NeuroExperience

User Experience Design starts here…

Posted by: Markus on: 4 February 2009

I listened to a superb podcast with Jesse James Garrett from Adaptive Path (http://www.brazenart.com/podcast_media/TwT_005.mp3) and it got me thinking about the starting point for any piece of design. In particular, it gave me an explanation as to why I always think it’s critical to start with the human story before starting any design.

Jesse Garrett explains “The basic principles of how a user interacts with a particular product doesn’t really change, we’re talking about people.” That understanding of human behaviour and how they behave when interacting with a given product, fundamentally doesn’t change quickly. In fact getting it right will outlast whimsicle design fads like Web 2.0 interfaces or this seasons colours.

At this point, I think it’s important to consider a major distinction between your goal as a designer, are you trying to change a classic design or are you making circumstantial design edits to move in line with what’s influencing the consumers seasonal desires?

CLASSIC DESIGN
For classic design improvements, you are looking at
well established core human behaviours to understand what people really do with a classic design – “the dirty reality” as an old colleague once put it.

If your products, services and brand are an expression of your relationship with your customers, the dirty reality will show you the gaps in that relationship, so you can give customers the products, services and brand that really helps them and in turn, you may get them to love you more for it.

When you grasp the dirty reality, you can chose to look at the materials and technology you have with a view to improving the experience with new technology, ideas and materials.

Often the companies that make classic designs don’t appreciate that innovation happens through unknown (to them at least) agents of change such as aluminium over wood, HTML over paper, engines over horses. These agents of change are often embraced by people not in the industry able to take a fresh look at a classic design and seeing how it can improved.

However, a classic design is often something that can be improved incrementally where a brand that has a strong market prescence, and is willing to embrace the dirty reality of its’ existing relationship with its’ customers. Simply changing a training programme or the usability of a website can be a quick win for the customer and provides useful PR / social media content.

CIRCUMSTANTIAL DESIGN
So, if our goal is not to change the classic design of an experience, what else is there? Well, let’s consider
this piece by Shannon Pogue:

“Watch your thoughts: thoughts become actions. Actions become habits. Habits become character. Character becomes destiny.”

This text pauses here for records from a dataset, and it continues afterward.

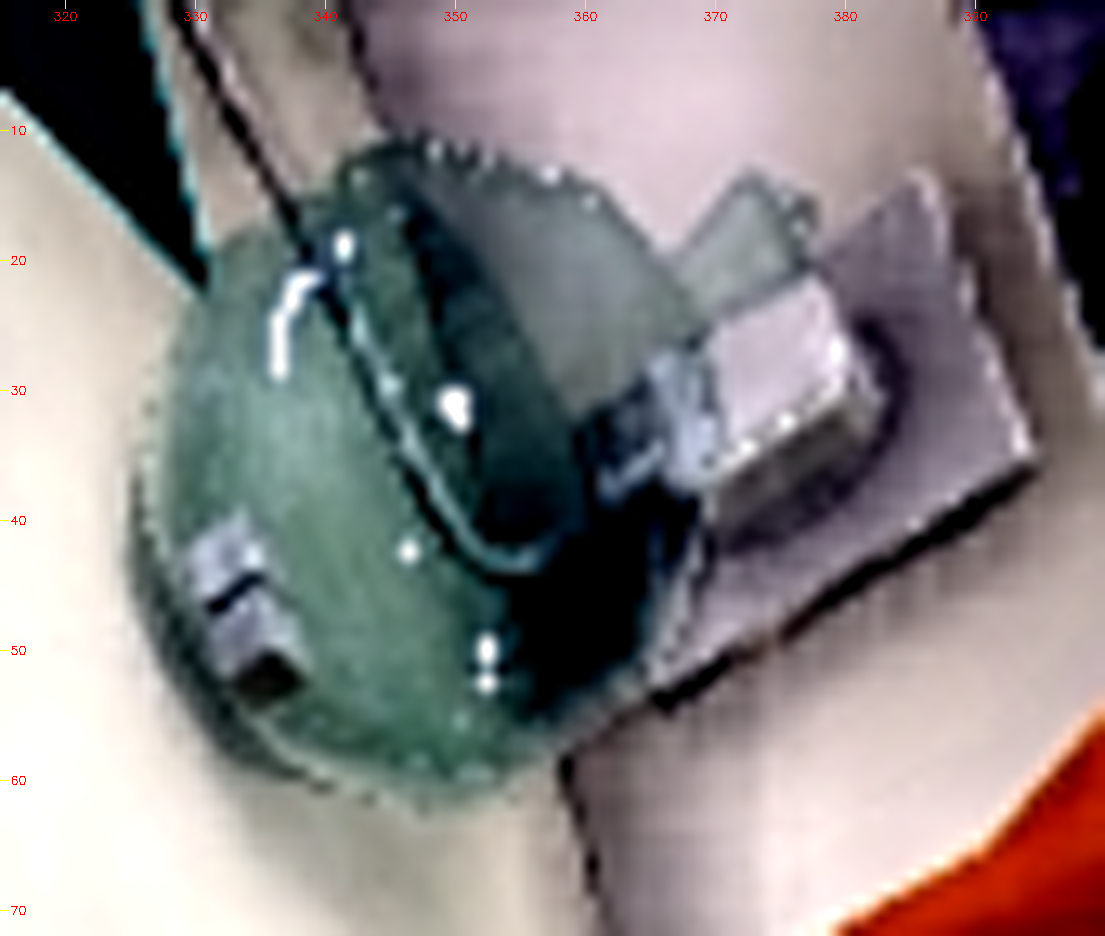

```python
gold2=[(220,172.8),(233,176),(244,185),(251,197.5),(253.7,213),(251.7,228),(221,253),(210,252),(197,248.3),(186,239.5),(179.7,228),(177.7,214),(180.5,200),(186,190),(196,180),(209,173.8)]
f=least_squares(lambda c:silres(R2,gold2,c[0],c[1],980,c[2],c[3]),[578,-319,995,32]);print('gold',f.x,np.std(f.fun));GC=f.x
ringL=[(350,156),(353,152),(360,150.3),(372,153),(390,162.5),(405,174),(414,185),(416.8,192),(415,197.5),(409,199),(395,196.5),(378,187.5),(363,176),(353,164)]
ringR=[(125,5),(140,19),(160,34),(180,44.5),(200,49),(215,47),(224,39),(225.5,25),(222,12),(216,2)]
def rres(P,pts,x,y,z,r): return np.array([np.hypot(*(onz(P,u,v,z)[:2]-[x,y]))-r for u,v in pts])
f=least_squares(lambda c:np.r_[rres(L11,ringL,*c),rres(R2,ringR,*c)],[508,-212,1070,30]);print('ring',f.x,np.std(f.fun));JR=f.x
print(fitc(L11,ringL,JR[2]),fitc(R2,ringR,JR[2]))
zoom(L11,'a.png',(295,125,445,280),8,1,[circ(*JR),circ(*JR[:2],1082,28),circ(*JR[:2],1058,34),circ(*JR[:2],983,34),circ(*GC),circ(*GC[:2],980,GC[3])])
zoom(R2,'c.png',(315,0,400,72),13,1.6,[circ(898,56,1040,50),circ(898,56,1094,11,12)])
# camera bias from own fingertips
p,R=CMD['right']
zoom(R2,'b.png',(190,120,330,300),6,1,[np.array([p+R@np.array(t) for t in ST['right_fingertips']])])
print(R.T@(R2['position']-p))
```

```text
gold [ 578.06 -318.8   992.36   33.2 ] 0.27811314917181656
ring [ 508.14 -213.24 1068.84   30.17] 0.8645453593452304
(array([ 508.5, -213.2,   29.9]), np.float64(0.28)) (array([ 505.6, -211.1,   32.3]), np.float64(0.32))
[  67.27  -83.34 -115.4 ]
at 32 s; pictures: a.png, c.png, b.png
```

The question that circumstantial design seeks to solve is what’s influencing people’s short-term thoughts, before they manifest into habitual “core” behaviour.

It’s worth noting that thoughts can be remarkably unreliable! In fact, marketers have a word for that sinking feeling you have, when you realise the thing you just bought isn’t as good as you thought it would be: “post purchase dissonance”.

So when we deal with circumstantial design, we accept that we don’t seek to make things better by influencing core behaviour, we’re just trying to sell more without really influencing the quality of what’s being sold. In which case insights based on trends that influence people’s short term thoughts (fashion, a desire to be sociable) will influence the design of digital solutions in these circumstantial ways:

  • Delivery (packaging, new technology platforms, delivery methods)
  • Aesthetic (colour, texture, imagery, font)
  • Content (language, tone and maybe taxonomy)
  • Social Platform (including Twitter, blogging, referring features)
  • Payment/Basket (location and maybe process)

SOME KIND OF CONCLUSION
In the end, I think a user experience designer has to understand the psychology of the person they are trying to develop a relationship with through the
product, service or brand they are designing for.

Circumstantial design requires less Information Architecture and UE because the changes are not founded in understanding human behaviour, they’re about understanding what’s influencing customers’ thoughts, simply accentuating aspects of the design to suit the seasonal tastes of the customer.

However, you simply won’t find the evidence you need to compel a brand into really believing the dirty reality of the customer experience in circumstantial designs, you’ll just be telling the brand owners what they want to hear – e.g. how their digital solution looks like on an iPhone, how to offer social media, how touch screen affects your brand in the future.  None of which improves the classic design’s ability to perform better around the behaviours of people, it will simply extend what may be a poor design in new directions, still leaving the brand open to competitors.

So, here’s where a User Experience Designer should start:

  1. Is the classic design good enough to meet the core behaviours of cusomers?
  2. What circumstantial design changes will enhance, not change, a good classic design?

If you begin with the human story, you’ll improve both classic and circumstantal design.  It’s simply a question of how far you want to go in uncovering behaviours that could revolutionise your client’s brand.  It’s much easier to know what’s going on circumstantially, so most half competent brands will be doing it, but you have to look at the dirty reality of customer core behaviour and agents of change to take a classic design and change the game.